Financiar o Fundo de Resolução deve ser uma responsabilidade de todos os bancos a operar em Portugal e não apenas dos bancos com sede no país. Para o presidente executivo do Millennium BCP, Miguel Maya, a "fatura" do Novo Banco está a ser suportada de forma injusta pelos bancos com sede em Portugal, os quais, depois, têm de concorrer com entidades financeiras que não fazem qualquer contribuição para o Fundo de Resolução bancário português.

O presidente executivo do BCP pediu ontem, numa audição no Parlamento, que "seja feita uma distribuição mais equilibrada entre as entidades que prestam serviço financeiro" em Portugal, incluindo fintechs, como a Revolut, que tem licença bancária.
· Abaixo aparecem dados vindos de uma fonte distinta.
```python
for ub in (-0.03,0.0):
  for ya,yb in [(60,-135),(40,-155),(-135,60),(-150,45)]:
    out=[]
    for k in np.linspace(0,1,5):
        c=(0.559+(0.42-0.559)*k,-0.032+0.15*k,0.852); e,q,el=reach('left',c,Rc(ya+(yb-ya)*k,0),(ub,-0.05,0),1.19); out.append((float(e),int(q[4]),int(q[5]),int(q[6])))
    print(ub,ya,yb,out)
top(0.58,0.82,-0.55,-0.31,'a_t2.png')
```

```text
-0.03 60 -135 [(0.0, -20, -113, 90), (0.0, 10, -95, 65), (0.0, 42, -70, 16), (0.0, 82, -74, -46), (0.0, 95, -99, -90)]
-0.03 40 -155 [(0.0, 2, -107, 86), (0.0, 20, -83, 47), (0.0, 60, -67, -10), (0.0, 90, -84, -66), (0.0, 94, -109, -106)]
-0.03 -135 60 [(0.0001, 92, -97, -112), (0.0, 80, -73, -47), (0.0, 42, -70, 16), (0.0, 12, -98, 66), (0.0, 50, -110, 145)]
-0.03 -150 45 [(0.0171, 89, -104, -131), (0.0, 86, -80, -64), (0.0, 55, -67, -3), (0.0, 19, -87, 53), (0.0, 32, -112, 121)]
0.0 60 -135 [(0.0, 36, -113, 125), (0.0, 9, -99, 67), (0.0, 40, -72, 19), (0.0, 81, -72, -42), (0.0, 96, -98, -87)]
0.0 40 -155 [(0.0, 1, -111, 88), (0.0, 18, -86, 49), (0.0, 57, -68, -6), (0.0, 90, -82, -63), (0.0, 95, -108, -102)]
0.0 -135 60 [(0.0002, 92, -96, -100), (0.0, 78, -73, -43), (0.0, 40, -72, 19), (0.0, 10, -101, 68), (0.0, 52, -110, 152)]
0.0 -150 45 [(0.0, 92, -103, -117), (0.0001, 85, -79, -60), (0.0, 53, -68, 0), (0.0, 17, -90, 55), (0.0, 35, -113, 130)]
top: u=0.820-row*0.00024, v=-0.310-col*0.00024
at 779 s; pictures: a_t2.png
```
Avisou que o "enorme fardo" que o Fundo representa para os bancos ameaça a sua competitividade a nível europeu e "a prazo, será muito mau para a economia portuguesa".

Também ontem, numa mensagem aos trabalhadores do BCP, a que o JN/Dinheiro Vivo teve acesso, Maya mencionou "os injustos e irrazoáveis contributos que alimentam o mecanismo de capitalização contingente do Novo Banco". Em causa estão a "contribuição especial sobre a banca e os pagamentos para o Fundo de Resolução Nacional, cujas contribuições por parte do BCP se aproximam dos 50 milhões de euros por ano e, em valor acumulado, já superaram os 400 milhões". O BCP informou os sindicatos que vai avançar o despedimento de cerca de mil trabalhadores, através de reformas e rescisões por mútuo acordo.

A Comissão que investiga o Novo Banco também ouviu Rafael Mora, antigo sócio de Nuno Vasconcellos na Ongoing. Mora surpreendeu os deputados ao afirmar que considerou que "tecnicamente" não é devedor do Novo Banco. Salientou que, do ponto de vista financeiro, seguia ordens das chefias. "Tecnicamente não sou devedor porque as empresas nas quais eu trabalhei e geri efetivamente contraíram dívidas com o Novo Banco", afirmou. "Quando eu saí, não estavam ainda em incumprimento", respondeu, acrescentando que não é acionista nem gestor de nenhuma das empresas".

Sobre o montante da dívida de 600 milhões de euros, Mora afirmou ser difícil recuperar-se o total do valor, mas apontou que se "as empresas tecnológicas e de média" tivessem sido bem geridas e reestruturadas, talvez se pudesse ter chegado aos 400 milhões de euros.